Sunday 28 May 2017

Being honest with yourself

Let me be brutally honest.  More so than usual.

I swear sometimes.

 I get sad... I mean, down right boo hoo, want to crawl in a hole and lose myself.

Sometimes,

I doubt myself.

I question a lot of my choices and reactions.

I am afraid of thunder and butterfly's.

Sometimes I talk in my sleep when my mind is full and the thoughts spill over.

I mostly hold judgment on myself. Anything I do is a result of one question, "would I be proud of this choice?"

Aside all those negative things these are the ones I am proud to be honest about.

I swear sometimes times. I've learnt some words can be used to express emotions, even if they sound crude. 

I cry, abundantly and honestly but then feel a lot better.

I doubt myself but I know that if I didn't I'd be living life ignorantly. 

I may be afraid of nature but I'll embrace it too.  I sit in the stillness of a storm and watch a butterfly transform and fly away.  

I know when I talk in my sleep, I am relaxed enough to do so and trust.

When I hold judgement on myself, I make myself accountable and more often than not, if a change is needed, I'll do that too. 

What is being told here, isn't about me so much as it's about the truth of who we all are.  To recognize and accept.  To know what we do is something we have to be proactive about at times and, during our valleys, to learn that it's okay, things will turn around when we are ready and willing. 

Monday 22 May 2017

Not your design


Like each of you, I wake throughout the night, thoughts racing through my head.  Mostly worry, of things that although the rational part of my brain understands, I cannot change at 2 am, it still swims with concern, "did I do all that I could have?" 

For instance, as a parent and going through this role a second time (the kids are 10 years apart) I know more now than I did the first go around. I know that each child is different but letting them learn, this is a key to acceptance and growth.

Your children were not a blessing to your life so that you could build them to be a reflection of you but, perhaps to teach you to expand and understand how different we all are and that we all come the same way, no matter our ethnicity or gender.

Now as an older, wiser parent (sitting with a slight sarcastic grin), I will not force my youngest into something or to become someone he isn't. I use to believe that kids were this blank sheet waiting for us to design.  Now I understand, our children are their own persons who we should nourish with an abundance of love and acceptance. I hope I've taught them good values, provided a strong morale compass and proven my unconditional love so that they know at anytime, during any situation, they can trust I'll be here with open arms, ready to love them unconditionally. 

Friday 12 May 2017

Mothers day tribute - to my sons

When you were born I held your wee body in my hands.  Tightly, I kept you warm and safe.  I saw your first step, could hear your first word, and those tiny giggles.  We'd hide under the blankets, with a flash light telling silly stories.  We'd sit and listen to music and talk about the birds.  Plant corn in our front yard and play with worms.  Cuddle while you tried your hardest to read words from a book.  I held the back of your seat when you took off on your first bike, riding faster than I ever imagined.  Your butterfly kisses on my cheeks and the gentle touches with your tiny hands made my heart swell.  

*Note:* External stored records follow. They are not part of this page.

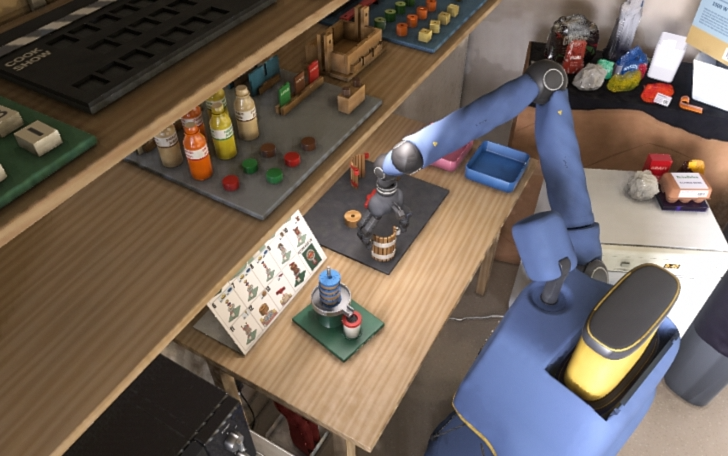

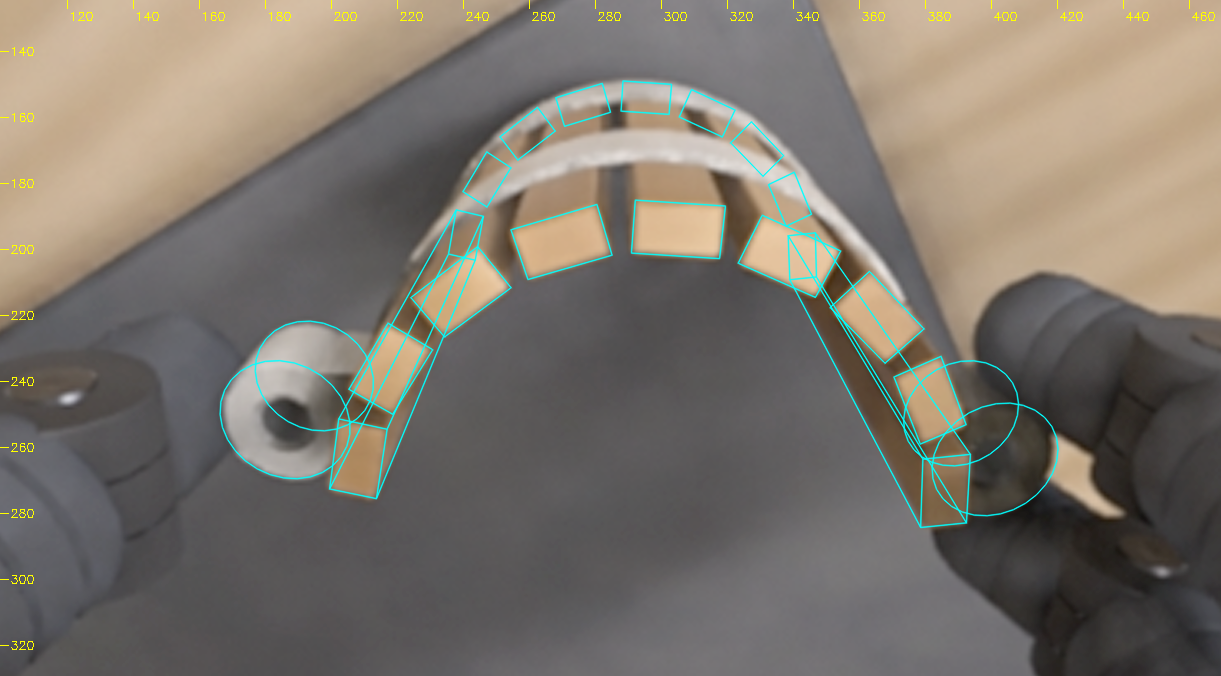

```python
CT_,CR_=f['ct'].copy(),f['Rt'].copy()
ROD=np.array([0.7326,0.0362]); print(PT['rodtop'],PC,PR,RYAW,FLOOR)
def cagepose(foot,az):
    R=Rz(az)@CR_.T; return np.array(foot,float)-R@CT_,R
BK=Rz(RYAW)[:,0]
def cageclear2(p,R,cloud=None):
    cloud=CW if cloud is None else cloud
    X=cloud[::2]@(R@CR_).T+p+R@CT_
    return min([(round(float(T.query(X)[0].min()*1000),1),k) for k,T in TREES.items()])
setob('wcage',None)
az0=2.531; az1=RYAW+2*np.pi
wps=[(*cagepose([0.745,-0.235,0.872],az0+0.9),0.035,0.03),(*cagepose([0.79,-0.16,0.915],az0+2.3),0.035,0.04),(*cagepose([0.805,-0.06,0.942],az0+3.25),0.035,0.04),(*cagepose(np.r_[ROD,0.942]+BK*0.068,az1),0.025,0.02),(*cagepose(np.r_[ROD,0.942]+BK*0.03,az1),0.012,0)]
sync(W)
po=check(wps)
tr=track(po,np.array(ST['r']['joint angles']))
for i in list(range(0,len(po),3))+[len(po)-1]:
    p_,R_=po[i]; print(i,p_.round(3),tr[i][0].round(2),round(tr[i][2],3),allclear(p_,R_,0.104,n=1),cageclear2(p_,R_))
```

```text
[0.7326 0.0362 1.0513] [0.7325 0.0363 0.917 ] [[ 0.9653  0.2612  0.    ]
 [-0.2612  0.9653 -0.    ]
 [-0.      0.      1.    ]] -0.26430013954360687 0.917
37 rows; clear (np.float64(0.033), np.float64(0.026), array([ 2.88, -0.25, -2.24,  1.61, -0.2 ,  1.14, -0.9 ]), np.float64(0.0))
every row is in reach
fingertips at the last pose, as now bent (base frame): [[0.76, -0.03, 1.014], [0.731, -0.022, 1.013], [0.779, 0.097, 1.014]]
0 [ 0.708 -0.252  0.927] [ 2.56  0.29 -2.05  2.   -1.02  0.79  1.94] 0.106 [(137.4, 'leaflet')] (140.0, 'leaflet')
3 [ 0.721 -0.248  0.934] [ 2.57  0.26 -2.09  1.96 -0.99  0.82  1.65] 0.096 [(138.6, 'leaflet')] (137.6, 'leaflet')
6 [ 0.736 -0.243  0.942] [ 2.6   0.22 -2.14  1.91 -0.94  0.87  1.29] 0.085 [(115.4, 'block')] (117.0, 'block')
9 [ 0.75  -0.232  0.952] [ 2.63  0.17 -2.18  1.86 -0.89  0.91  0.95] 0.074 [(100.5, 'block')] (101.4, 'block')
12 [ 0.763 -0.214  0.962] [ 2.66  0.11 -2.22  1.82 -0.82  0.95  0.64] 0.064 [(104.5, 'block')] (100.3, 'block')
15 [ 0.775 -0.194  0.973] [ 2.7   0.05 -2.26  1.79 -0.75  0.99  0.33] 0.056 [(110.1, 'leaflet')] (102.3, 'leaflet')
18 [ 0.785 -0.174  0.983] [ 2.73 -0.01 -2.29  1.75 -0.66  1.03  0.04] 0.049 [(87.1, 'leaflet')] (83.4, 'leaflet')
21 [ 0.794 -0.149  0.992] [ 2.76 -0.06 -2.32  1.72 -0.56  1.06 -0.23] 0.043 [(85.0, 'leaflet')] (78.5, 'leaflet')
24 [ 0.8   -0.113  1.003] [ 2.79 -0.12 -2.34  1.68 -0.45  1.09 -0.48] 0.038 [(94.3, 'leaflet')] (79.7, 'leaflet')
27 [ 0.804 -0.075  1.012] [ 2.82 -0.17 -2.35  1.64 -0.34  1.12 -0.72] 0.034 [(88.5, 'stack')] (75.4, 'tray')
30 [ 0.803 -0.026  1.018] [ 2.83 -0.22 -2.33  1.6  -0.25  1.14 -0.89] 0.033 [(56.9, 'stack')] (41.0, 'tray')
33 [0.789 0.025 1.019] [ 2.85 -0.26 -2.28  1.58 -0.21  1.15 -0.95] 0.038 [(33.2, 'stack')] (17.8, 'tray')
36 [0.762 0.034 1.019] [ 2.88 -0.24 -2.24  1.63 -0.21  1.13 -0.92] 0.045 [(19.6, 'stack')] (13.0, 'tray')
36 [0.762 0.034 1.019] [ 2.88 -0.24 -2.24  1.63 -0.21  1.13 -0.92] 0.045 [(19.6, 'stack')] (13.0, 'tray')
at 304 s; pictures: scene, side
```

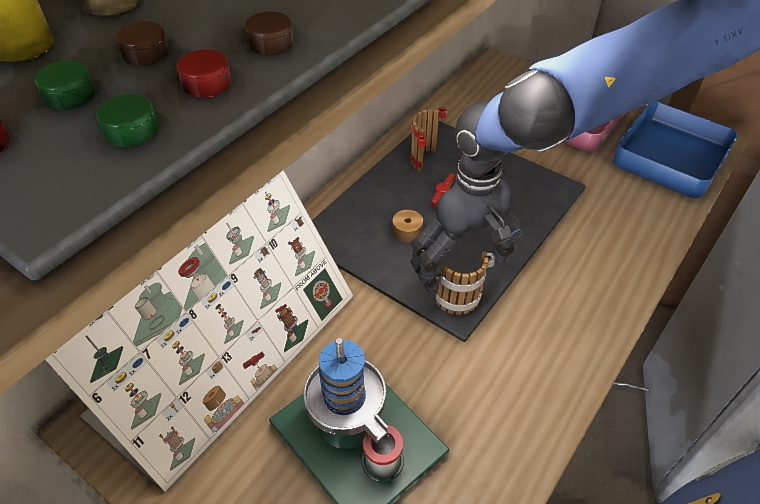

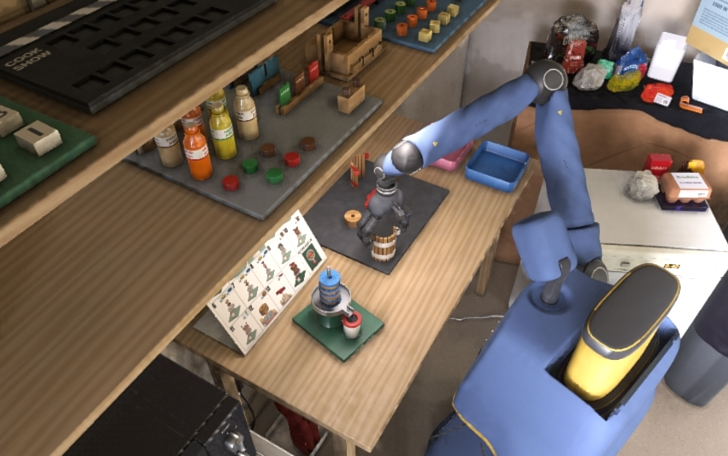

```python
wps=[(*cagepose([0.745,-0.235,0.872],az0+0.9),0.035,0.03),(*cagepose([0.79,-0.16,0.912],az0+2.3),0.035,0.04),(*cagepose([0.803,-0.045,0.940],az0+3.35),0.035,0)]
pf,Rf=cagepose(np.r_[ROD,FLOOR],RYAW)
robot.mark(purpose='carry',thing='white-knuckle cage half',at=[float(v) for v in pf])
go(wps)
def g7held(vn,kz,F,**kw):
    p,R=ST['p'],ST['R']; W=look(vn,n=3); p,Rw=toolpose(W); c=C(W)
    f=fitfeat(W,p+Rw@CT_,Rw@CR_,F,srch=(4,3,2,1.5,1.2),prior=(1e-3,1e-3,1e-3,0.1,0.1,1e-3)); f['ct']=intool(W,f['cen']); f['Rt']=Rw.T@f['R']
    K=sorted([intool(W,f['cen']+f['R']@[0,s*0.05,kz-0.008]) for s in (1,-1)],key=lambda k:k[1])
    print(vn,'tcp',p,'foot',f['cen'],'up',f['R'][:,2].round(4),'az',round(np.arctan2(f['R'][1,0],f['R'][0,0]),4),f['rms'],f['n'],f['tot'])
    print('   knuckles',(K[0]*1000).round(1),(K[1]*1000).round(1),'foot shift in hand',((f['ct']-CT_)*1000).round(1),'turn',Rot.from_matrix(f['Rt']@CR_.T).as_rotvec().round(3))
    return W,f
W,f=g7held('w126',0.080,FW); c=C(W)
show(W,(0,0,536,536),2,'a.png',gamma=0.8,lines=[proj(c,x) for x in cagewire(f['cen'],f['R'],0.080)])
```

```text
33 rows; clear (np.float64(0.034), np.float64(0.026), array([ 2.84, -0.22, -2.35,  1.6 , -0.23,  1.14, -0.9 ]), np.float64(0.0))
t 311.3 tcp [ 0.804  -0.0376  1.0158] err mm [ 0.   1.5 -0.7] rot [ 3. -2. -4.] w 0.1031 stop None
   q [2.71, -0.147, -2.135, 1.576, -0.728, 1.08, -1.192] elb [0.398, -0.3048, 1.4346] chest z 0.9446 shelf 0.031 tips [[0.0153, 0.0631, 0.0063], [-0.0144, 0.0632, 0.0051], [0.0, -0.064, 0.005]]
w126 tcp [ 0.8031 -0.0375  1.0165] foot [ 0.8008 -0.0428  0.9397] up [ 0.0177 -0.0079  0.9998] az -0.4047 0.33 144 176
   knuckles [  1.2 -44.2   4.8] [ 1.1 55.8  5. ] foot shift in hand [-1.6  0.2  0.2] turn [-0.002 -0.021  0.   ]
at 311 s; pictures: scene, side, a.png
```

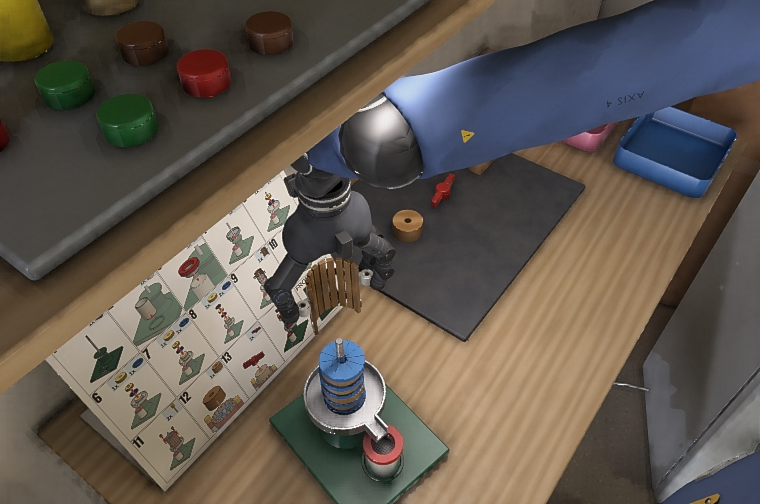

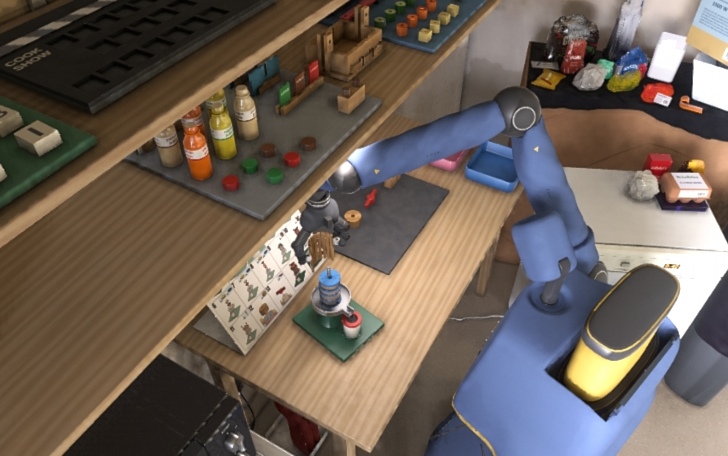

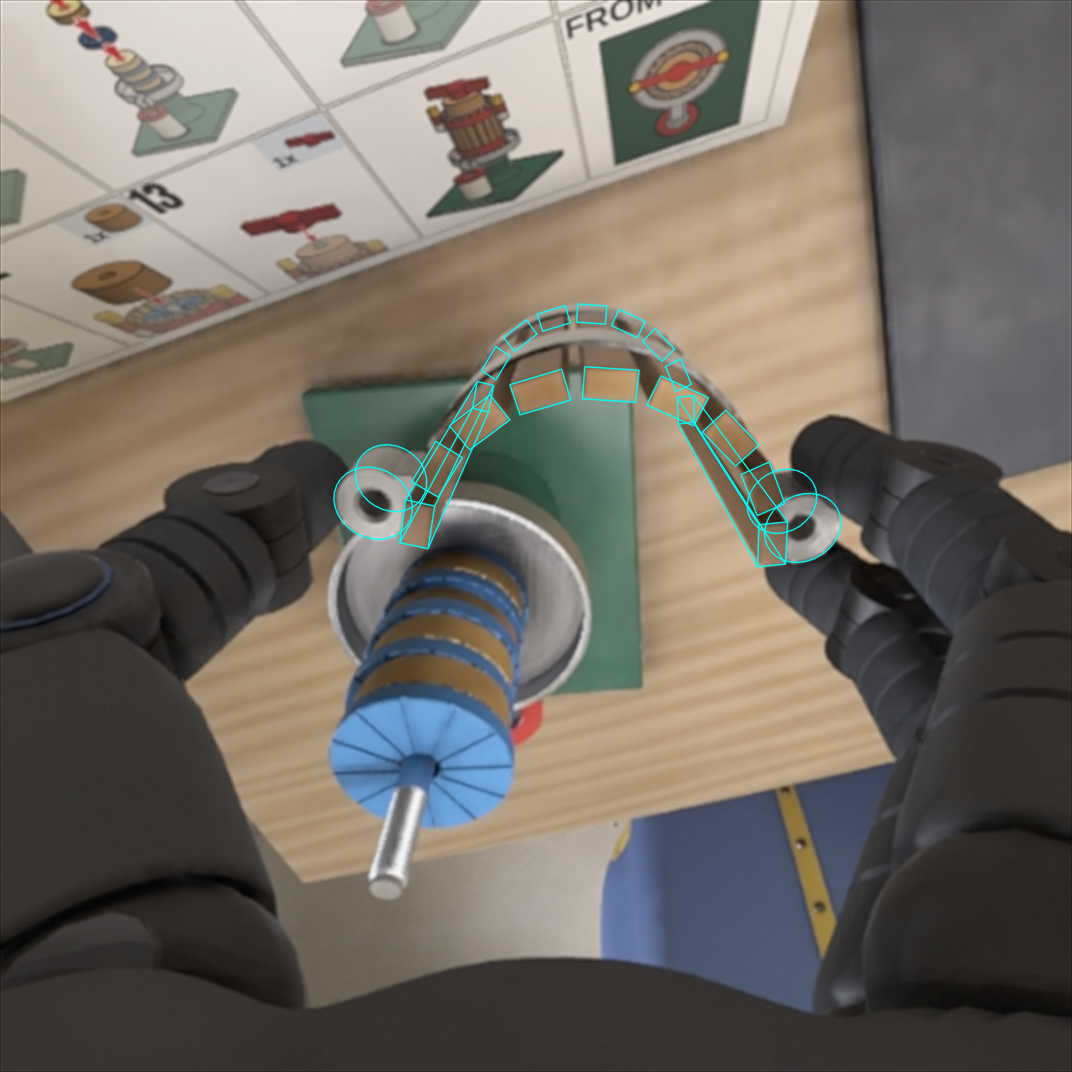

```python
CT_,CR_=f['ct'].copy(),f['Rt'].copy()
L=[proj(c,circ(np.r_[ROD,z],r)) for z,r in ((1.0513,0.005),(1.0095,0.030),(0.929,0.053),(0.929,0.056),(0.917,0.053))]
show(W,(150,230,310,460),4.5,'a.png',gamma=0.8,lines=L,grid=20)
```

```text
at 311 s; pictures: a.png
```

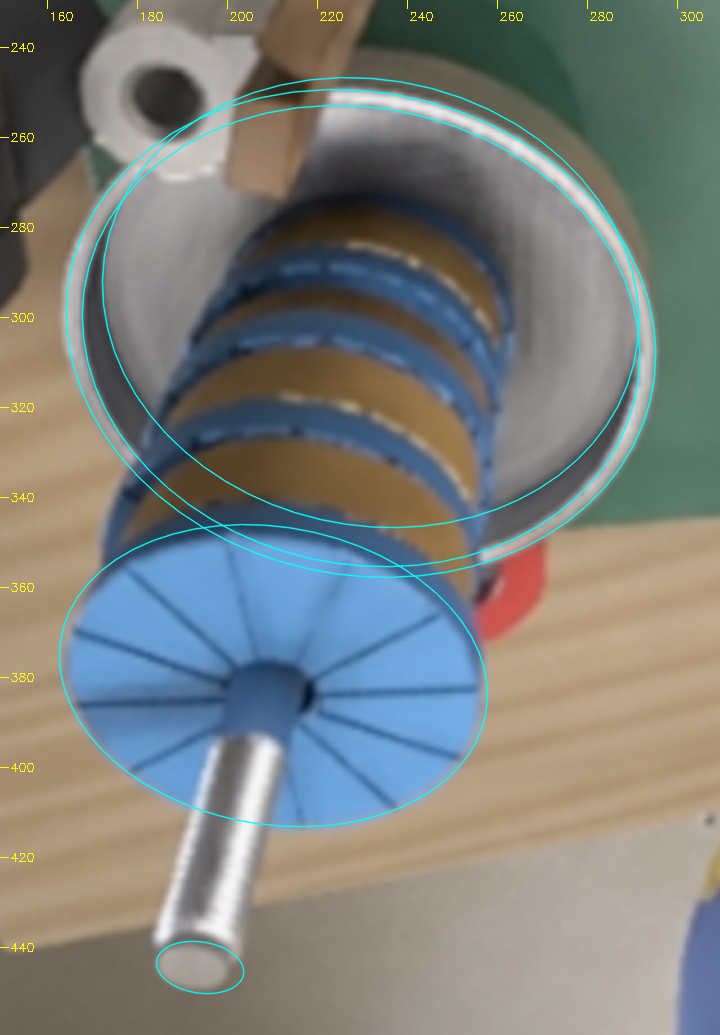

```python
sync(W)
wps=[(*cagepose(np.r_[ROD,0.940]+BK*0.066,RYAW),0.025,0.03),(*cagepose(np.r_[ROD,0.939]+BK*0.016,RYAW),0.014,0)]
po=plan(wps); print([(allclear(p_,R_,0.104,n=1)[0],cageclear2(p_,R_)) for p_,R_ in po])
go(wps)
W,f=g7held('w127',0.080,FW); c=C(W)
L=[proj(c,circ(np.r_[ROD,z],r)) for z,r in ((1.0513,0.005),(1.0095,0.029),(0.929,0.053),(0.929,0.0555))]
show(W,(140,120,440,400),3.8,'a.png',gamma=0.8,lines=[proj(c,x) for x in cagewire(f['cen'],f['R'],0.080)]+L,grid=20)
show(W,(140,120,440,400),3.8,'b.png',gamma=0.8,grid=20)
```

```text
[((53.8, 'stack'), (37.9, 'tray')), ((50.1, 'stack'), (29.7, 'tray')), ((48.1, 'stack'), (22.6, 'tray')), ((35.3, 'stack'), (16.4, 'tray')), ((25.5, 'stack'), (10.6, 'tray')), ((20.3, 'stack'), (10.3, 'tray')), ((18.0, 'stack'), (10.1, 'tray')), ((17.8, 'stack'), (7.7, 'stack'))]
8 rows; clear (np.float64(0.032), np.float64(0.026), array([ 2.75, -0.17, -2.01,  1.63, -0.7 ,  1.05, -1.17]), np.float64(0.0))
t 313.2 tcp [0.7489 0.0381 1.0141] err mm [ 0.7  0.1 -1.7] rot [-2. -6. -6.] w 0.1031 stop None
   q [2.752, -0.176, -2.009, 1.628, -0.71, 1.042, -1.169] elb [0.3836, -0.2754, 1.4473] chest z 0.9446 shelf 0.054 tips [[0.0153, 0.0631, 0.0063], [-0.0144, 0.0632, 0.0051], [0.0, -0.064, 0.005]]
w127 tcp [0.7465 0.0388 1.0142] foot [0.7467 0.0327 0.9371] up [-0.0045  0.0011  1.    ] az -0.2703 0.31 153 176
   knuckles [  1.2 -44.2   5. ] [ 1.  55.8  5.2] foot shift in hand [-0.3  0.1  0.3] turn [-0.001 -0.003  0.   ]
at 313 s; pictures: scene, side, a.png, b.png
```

I watched you cross the street, take the bus, explore beyond my dreams and then return home.  
Mothers day.. isn't about receiving another gift, It's about what you already gave me.  

You taught me to love unconditionally, accept completely and laugh with abandon.  I will always splash in puddles because of you.  I will run in the rain.  I will look up to the sky and see beyond the clouds because you reminded me to.  I see more than I could have imagined.  I feel more than I thought possible.  All because of you.  It's not about measuring the time it took to have you join my life but remembering every, single, moment that I've had with you. 

I love you both with more than my soul can take.  So instead of expecting something on what they say is Mothers day, I'll say .. 

thank you. 

Love Mum

Friday 5 May 2017

What I'd give

With all the life changes that happen, I'll take a moment to reflect.  In clairity, without discrimination and with as much compassion I'd want to see returned.

Who's to say the choices another make are good or bad?  What landed them in the position they are in at this moment.   I'll my live life for what it is...

What I'd give to see another succeed or become a better person for themselves?  I know my heart is the first thing that would be surrendered and perhaps that isn't what most think is ideal but it's the truth.

It doesn't matter any more what someone else thinks of the choices I make, my path is that.. my path.  I'll choose what I feel is right, even if the consequences are tough to swallow.  It's not my place to pass judgement on another, all I need to know is that I'll lay down at night with the faith in myself that I've done something right.

So go forth, spread joy.  Give faith and trust that things will work out.  I cannot tell you that I've tossed myself into the wind over the past 2 years and how it's turned out.  I walk, with the sun warming my face and my heart.  I give without expectations and trust.  I won't waffle any longer from what I know is the truth.